Alleanza Conte-Meloni, Borghi (Iv): “Il settimo cavalleggeri è bene che rimanga occulto per intervenire al momento del bisogno”
ENRICO BORGHI POLITICO
“Il settimo cavalleggeri è bene che rimanga occultato per poter intervenire allo squillo della tromba, ovvero quando si porrà il problema di una crisi di maggioranza”. A dirlo Enrico Borghi, capogruppo di Azione-Italia Viva al Senato.
Da diverso tempo sostiene l’esistenza di un’alleanza occulta tra M5S e FdI. In base a quali elementi?
Diversi elementi lo certificano: alcuni di natura tattica e altri di natura strategica.
Cosa intende per tattica?
Basti pensare all’accordo raggiunto tra Meloni e Conte sulla Rai. I pentastellati hanno partecipato da protagonisti alla spartizione in termini istituzionali, ottenendo la presidenza della commissione di vigilanza dopo che Conte all’indomani dell’elezione di La Russa attaccava Renzi dicendo che i voti segreti al candidato di FdI erano stati sottobanco da Italia Viva in cambio di un accordo per la Boschi presidente. Abbiamo, invece, assistito all’elezione della senatrice grillina Floridia a capo della vigilanza. Altro elemento, poi, è la decisione del M5S di entrare mani e piedi nella trattativa, rivendicando per sé una serie di caselle, che ha nei fatti ha ottenuto.

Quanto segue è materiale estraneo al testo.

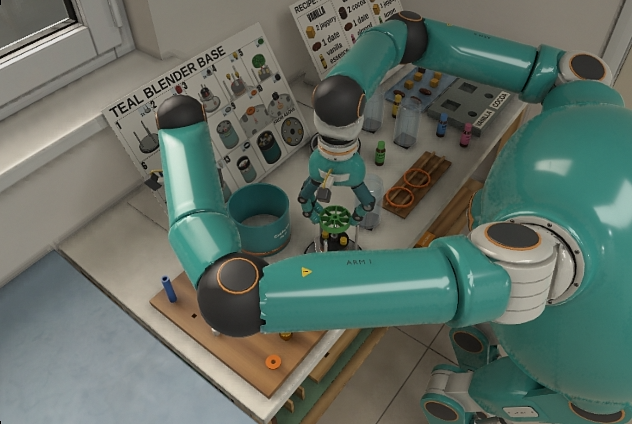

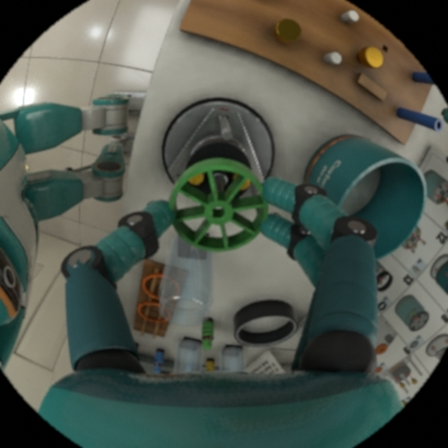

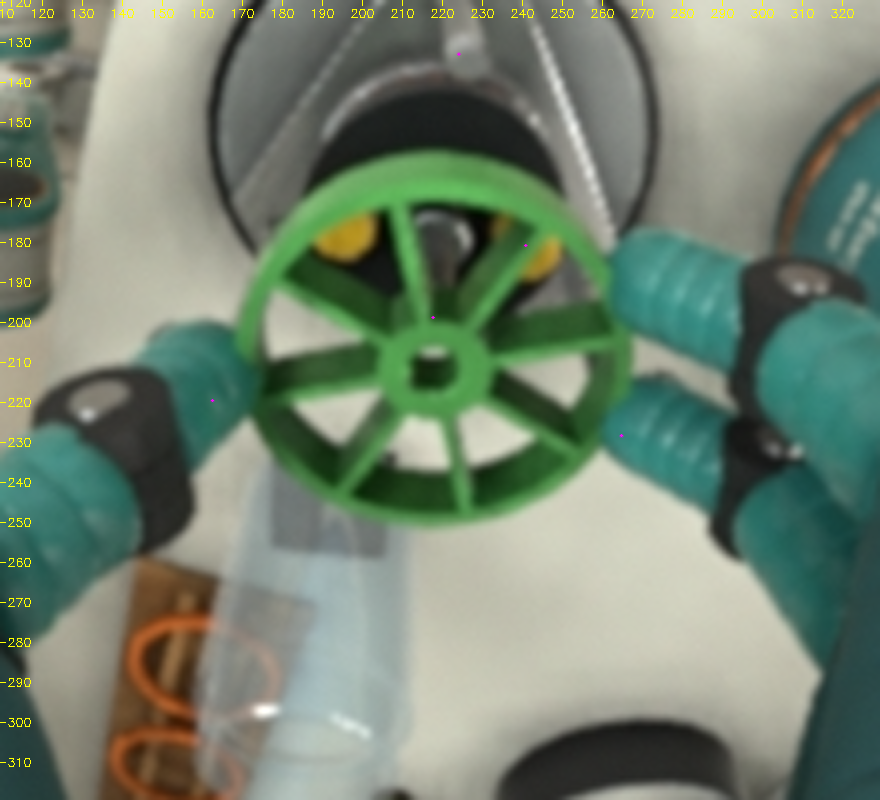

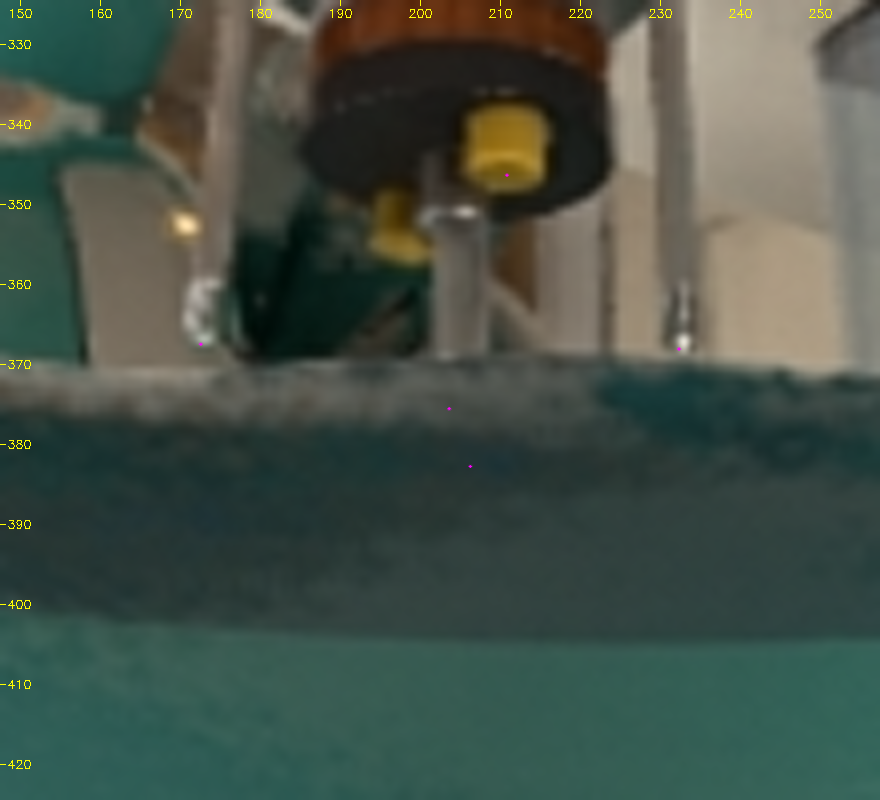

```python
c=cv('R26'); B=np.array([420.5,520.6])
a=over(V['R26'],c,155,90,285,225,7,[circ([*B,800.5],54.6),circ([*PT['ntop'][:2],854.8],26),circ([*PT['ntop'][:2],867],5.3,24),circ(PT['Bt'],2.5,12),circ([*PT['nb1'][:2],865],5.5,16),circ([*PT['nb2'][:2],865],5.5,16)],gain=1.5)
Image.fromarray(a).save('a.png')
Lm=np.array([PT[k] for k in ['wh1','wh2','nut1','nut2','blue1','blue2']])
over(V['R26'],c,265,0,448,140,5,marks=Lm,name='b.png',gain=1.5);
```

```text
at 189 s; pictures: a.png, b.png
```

C’è stata, quindi, un’evidente trasformazione…
Il M5S è passato dall’essere antagonista al sistema a diventarne parte integrante. Va ricordato un antico refrain: la Rai anticipa i movimenti politici successivi. Il posizionamento che avviene intorno a quell’azienda ha sempre a che vedere con gli assetti di potere del Paese. Dopodiché c’è stata la vicenda che ha consentito a Meloni di levarsi dall’impiccio e dall’impaccio della vicenda Santanchè.
A cosa si riferisce?
Alla presentazione di una mozione di sfiducia, fatta di gran carriera, che ha consentito di suturare immediatamente una ferita che si stava aprendo e andava sanguinando sempre più. Non dimenticherò mai che Boccia in una delle prime sedute sul caso escluse la disponibilità dei suoi a supportare qualsiasi mozione di sfiducia. In quella fase, nessuno aveva edotto i gruppi di opposizione circa la volontà di predisporla. Il senatore Patuanelli, però, all’insaputa di tutti, un giorno si alza e annuncia il deposito di una mozione di sfiducia, obbligando il capogruppo dem a rimangiarsi quanto detto su input della Schlein e obbligando il Pd a rincorrere i pentastellati verso uno strumento che aveva come unico effetto chiudere la discussione parlamentare. Proviamo, invece, ad immaginare cosa sarebbe accaduto se il M5S non avesse presentato la mozione.
Cosa?
La polemica attorno alla ministra Santanchè avrebbe potuto assumere una dimensione molto più consistente, cosa che non è avvenuta per un assist di Conte a Meloni.
Questa, però, è anche l’estate delle convergenze strategiche…
Assolutamente! La prima convergenza tra Meloni e Conte è la pantomima che abbiamo visto in sala verde attorno al salario minimo, cioè una parvenza di discussione attorno a un disegno di legge che vede come primo firmatario l’avvocato di Volturara Appula. Se in un primo momento Meloni aveva radicalmente escluso una discussione sul tema, giudicandolo completamente sbagliato, poi ha cercato un dialogo. C’è pure l’elemento relativo al decreto sulla patrimoniale per il mondo del credito, su cui Conte ha rivendicato la paternità dell’idea. Se a questo, infine, ci aggiungiamo la considerazione della giornata e cioè il fatto piuttosto clamoroso che la premier decide di non andare a Cernobbio, in un ambiente sulla carta favorevole a un governo di destra, è evidente come Meloni stia tentando una svolta, anche sul piano economico, per avvicinarsi a Conte.
In che senso?
La premier fa deragliare la propria politica economica dai binari lasciati da Mario Draghi per collocarla su parole d’ordine molto affini al M5S. Mi riferisco a dinamiche corporative, protezioniste, spesa pubblica a debito e patrimoniali. Su questo c’è un elemento di affinità strategica, altro che punti di contatto, tra M5S e FdI.
Perché questo patto ha difficoltà a uscire allo scoperto?
Il settimo cavalleggeri è bene che rimanga occultato per poter intervenire allo squillo della tromba, ovvero quando si porrà il problema di una crisi di maggioranza.
Lucia Annunziata, a differenza sua, soltanto ora ha sollevato il problema. Quali le ragioni di tutto questo ritardo?
È una domanda da porre alla diretta interessata. Annunziata forse prova a mettere in guardia il Pd. Questa, però, è una mia interpretazione personale.